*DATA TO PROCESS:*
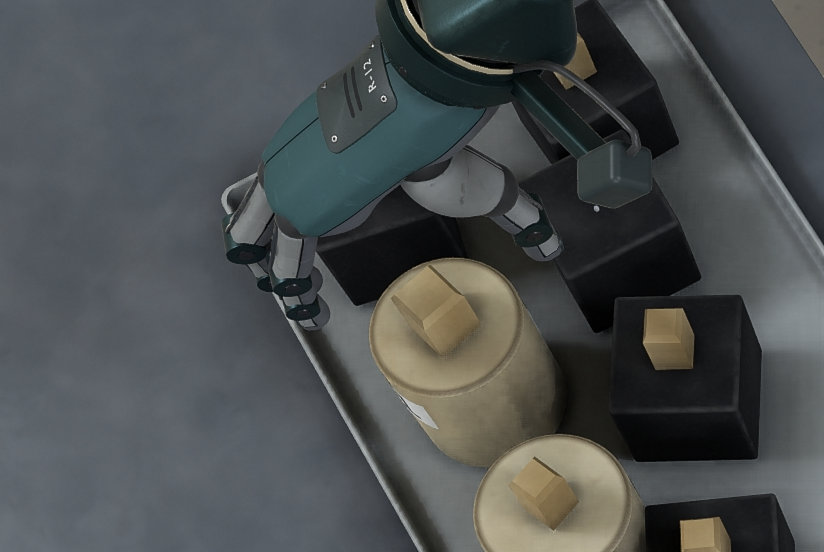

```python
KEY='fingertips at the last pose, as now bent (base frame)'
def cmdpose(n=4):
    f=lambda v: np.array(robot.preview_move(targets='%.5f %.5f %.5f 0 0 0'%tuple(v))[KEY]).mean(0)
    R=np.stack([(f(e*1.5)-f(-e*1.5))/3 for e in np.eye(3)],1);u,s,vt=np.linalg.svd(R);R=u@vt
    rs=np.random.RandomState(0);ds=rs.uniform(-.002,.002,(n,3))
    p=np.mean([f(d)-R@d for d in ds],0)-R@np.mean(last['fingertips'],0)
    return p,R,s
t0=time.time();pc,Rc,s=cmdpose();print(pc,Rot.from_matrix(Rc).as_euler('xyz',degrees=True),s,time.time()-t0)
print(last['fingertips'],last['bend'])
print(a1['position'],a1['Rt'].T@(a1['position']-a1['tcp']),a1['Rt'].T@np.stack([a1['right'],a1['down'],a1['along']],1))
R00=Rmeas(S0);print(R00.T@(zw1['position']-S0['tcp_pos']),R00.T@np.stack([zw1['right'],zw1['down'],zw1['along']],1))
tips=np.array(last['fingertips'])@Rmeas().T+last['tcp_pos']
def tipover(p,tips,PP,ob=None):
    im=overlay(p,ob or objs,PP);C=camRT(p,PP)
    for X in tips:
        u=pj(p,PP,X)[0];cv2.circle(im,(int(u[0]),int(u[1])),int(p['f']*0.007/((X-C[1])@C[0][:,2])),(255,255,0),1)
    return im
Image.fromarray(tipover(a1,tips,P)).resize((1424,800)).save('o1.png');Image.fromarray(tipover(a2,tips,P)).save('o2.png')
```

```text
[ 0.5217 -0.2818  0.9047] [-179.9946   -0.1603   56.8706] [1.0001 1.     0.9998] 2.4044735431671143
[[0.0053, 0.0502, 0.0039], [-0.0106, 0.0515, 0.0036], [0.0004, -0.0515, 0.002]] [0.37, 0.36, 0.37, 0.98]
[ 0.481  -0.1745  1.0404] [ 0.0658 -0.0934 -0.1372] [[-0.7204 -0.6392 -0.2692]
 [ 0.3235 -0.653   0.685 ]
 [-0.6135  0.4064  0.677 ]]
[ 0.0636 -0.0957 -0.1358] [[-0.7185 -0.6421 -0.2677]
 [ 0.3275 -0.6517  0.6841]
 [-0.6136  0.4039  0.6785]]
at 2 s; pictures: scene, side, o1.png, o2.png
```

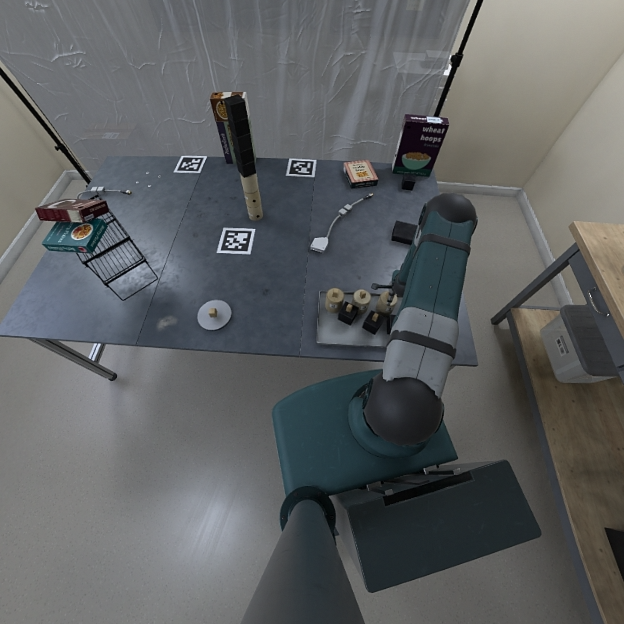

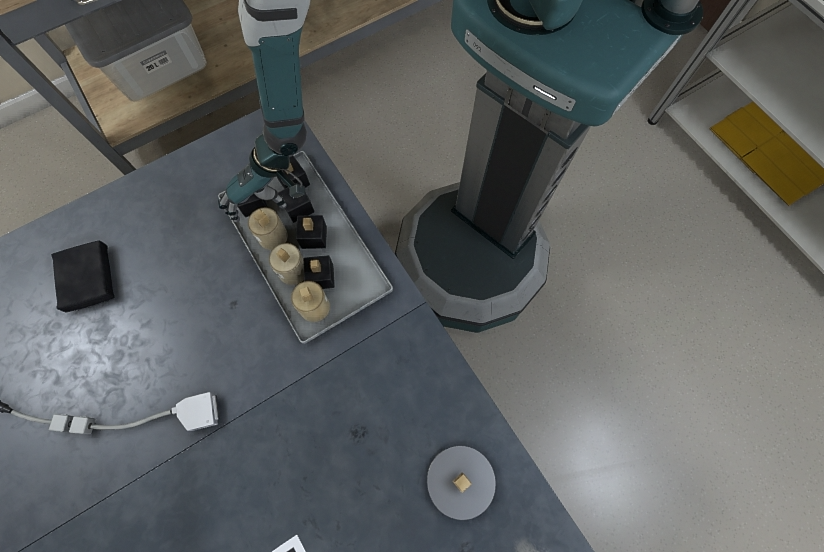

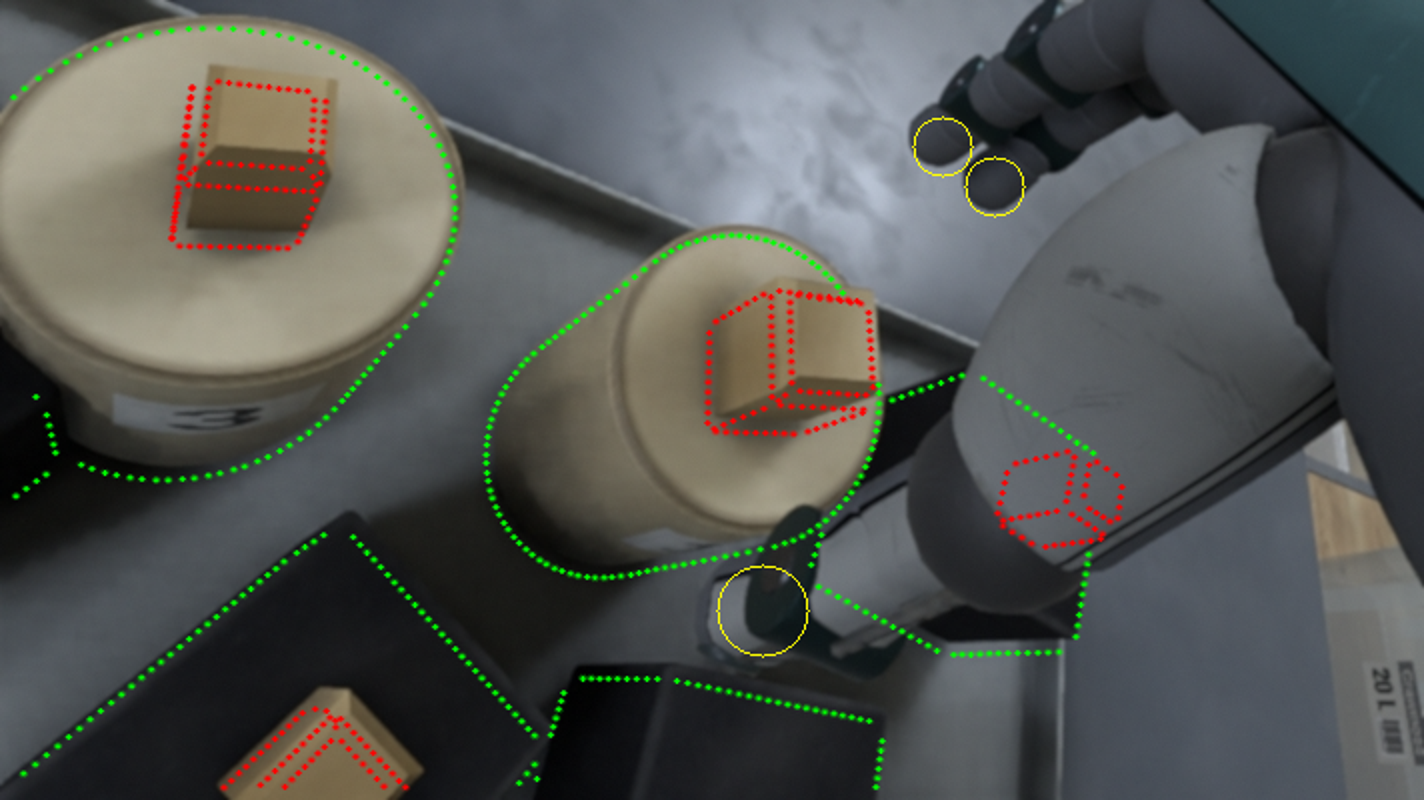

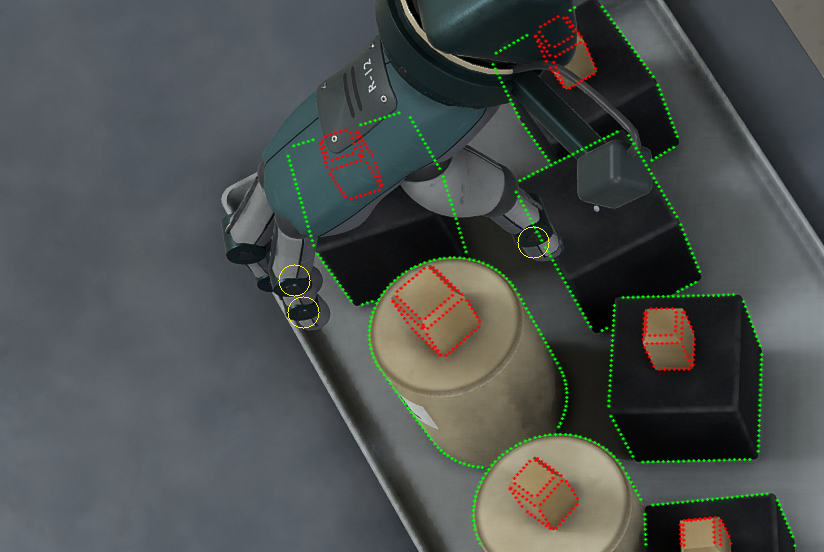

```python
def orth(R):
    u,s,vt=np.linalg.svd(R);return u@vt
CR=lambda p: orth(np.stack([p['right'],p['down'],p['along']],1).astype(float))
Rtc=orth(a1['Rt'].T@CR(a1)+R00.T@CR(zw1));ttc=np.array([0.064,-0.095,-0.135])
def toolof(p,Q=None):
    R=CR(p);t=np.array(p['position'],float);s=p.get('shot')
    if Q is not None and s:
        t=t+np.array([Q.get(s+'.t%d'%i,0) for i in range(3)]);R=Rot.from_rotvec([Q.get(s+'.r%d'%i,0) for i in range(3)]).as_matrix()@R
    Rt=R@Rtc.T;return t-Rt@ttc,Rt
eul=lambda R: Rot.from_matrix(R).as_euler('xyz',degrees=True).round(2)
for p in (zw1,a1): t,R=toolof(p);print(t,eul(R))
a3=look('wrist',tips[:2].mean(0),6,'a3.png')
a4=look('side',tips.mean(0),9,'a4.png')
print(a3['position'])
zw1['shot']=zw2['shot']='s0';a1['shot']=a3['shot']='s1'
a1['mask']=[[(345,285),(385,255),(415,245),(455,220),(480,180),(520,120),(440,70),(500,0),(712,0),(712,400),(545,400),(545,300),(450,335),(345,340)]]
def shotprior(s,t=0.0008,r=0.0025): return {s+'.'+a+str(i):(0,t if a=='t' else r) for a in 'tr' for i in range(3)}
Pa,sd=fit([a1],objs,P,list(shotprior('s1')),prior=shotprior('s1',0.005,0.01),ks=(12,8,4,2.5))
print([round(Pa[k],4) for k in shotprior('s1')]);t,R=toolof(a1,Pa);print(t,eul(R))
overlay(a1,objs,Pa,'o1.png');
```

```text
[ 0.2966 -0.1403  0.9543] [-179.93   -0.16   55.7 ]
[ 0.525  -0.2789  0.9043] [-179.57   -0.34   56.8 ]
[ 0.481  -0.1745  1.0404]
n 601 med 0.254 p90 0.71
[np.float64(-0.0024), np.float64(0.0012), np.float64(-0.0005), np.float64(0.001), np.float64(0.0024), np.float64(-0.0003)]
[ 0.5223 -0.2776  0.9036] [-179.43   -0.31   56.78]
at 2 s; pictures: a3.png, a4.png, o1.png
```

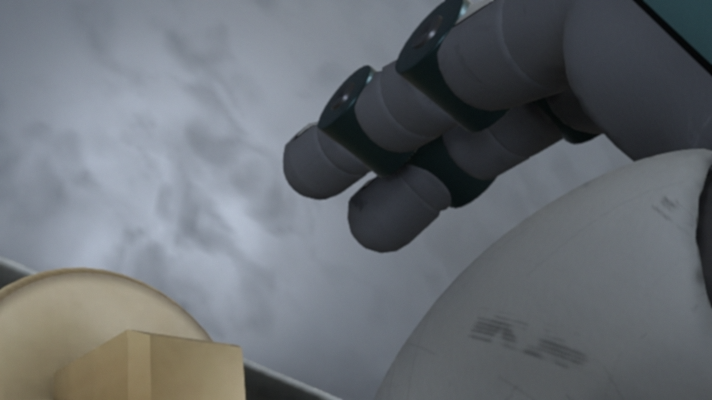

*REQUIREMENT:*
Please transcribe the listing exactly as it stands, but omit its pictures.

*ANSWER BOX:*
```python
KEY='fingertips at the last pose, as now bent (base frame)'
def cmdpose(n=4):
    f=lambda v: np.array(robot.preview_move(targets='%.5f %.5f %.5f 0 0 0'%tuple(v))[KEY]).mean(0)
    R=np.stack([(f(e*1.5)-f(-e*1.5))/3 for e in np.eye(3)],1);u,s,vt=np.linalg.svd(R);R=u@vt
    rs=np.random.RandomState(0);ds=rs.uniform(-.002,.002,(n,3))
    p=np.mean([f(d)-R@d for d in ds],0)-R@np.mean(last['fingertips'],0)
    return p,R,s
t0=time.time();pc,Rc,s=cmdpose();print(pc,Rot.from_matrix(Rc).as_euler('xyz',degrees=True),s,time.time()-t0)
print(last['fingertips'],last['bend'])
print(a1['position'],a1['Rt'].T@(a1['position']-a1['tcp']),a1['Rt'].T@np.stack([a1['right'],a1['down'],a1['along']],1))
R00=Rmeas(S0);print(R00.T@(zw1['position']-S0['tcp_pos']),R00.T@np.stack([zw1['right'],zw1['down'],zw1['along']],1))
tips=np.array(last['fingertips'])@Rmeas().T+last['tcp_pos']
def tipover(p,tips,PP,ob=None):
    im=overlay(p,ob or objs,PP);C=camRT(p,PP)
    for X in tips:
        u=pj(p,PP,X)[0];cv2.circle(im,(int(u[0]),int(u[1])),int(p['f']*0.007/((X-C[1])@C[0][:,2])),(255,255,0),1)
    return im
Image.fromarray(tipover(a1,tips,P)).resize((1424,800)).save('o1.png');Image.fromarray(tipover(a2,tips,P)).save('o2.png')
```

```text
[ 0.5217 -0.2818  0.9047] [-179.9946   -0.1603   56.8706] [1.0001 1.     0.9998] 2.4044735431671143
[[0.0053, 0.0502, 0.0039], [-0.0106, 0.0515, 0.0036], [0.0004, -0.0515, 0.002]] [0.37, 0.36, 0.37, 0.98]
[ 0.481  -0.1745  1.0404] [ 0.0658 -0.0934 -0.1372] [[-0.7204 -0.6392 -0.2692]
 [ 0.3235 -0.653   0.685 ]
 [-0.6135  0.4064  0.677 ]]
[ 0.0636 -0.0957 -0.1358] [[-0.7185 -0.6421 -0.2677]
 [ 0.3275 -0.6517  0.6841]
 [-0.6136  0.4039  0.6785]]
at 2 s; pictures: scene, side, o1.png, o2.png
```





```python
def orth(R):
    u,s,vt=np.linalg.svd(R);return u@vt
CR=lambda p: orth(np.stack([p['right'],p['down'],p['along']],1).astype(float))
Rtc=orth(a1['Rt'].T@CR(a1)+R00.T@CR(zw1));ttc=np.array([0.064,-0.095,-0.135])
def toolof(p,Q=None):
    R=CR(p);t=np.array(p['position'],float);s=p.get('shot')
    if Q is not None and s:
        t=t+np.array([Q.get(s+'.t%d'%i,0) for i in range(3)]);R=Rot.from_rotvec([Q.get(s+'.r%d'%i,0) for i in range(3)]).as_matrix()@R
    Rt=R@Rtc.T;return t-Rt@ttc,Rt
eul=lambda R: Rot.from_matrix(R).as_euler('xyz',degrees=True).round(2)
for p in (zw1,a1): t,R=toolof(p);print(t,eul(R))
a3=look('wrist',tips[:2].mean(0),6,'a3.png')
a4=look('side',tips.mean(0),9,'a4.png')
print(a3['position'])
zw1['shot']=zw2['shot']='s0';a1['shot']=a3['shot']='s1'
a1['mask']=[[(345,285),(385,255),(415,245),(455,220),(480,180),(520,120),(440,70),(500,0),(712,0),(712,400),(545,400),(545,300),(450,335),(345,340)]]
def shotprior(s,t=0.0008,r=0.0025): return {s+'.'+a+str(i):(0,t if a=='t' else r) for a in 'tr' for i in range(3)}
Pa,sd=fit([a1],objs,P,list(shotprior('s1')),prior=shotprior('s1',0.005,0.01),ks=(12,8,4,2.5))
print([round(Pa[k],4) for k in shotprior('s1')]);t,R=toolof(a1,Pa);print(t,eul(R))
overlay(a1,objs,Pa,'o1.png');
```

```text
[ 0.2966 -0.1403  0.9543] [-179.93   -0.16   55.7 ]
[ 0.525  -0.2789  0.9043] [-179.57   -0.34   56.8 ]
[ 0.481  -0.1745  1.0404]
n 601 med 0.254 p90 0.71
[np.float64(-0.0024), np.float64(0.0012), np.float64(-0.0005), np.float64(0.001), np.float64(0.0024), np.float64(-0.0003)]
[ 0.5223 -0.2776  0.9036] [-179.43   -0.31   56.78]
at 2 s; pictures: a3.png, a4.png, o1.png
```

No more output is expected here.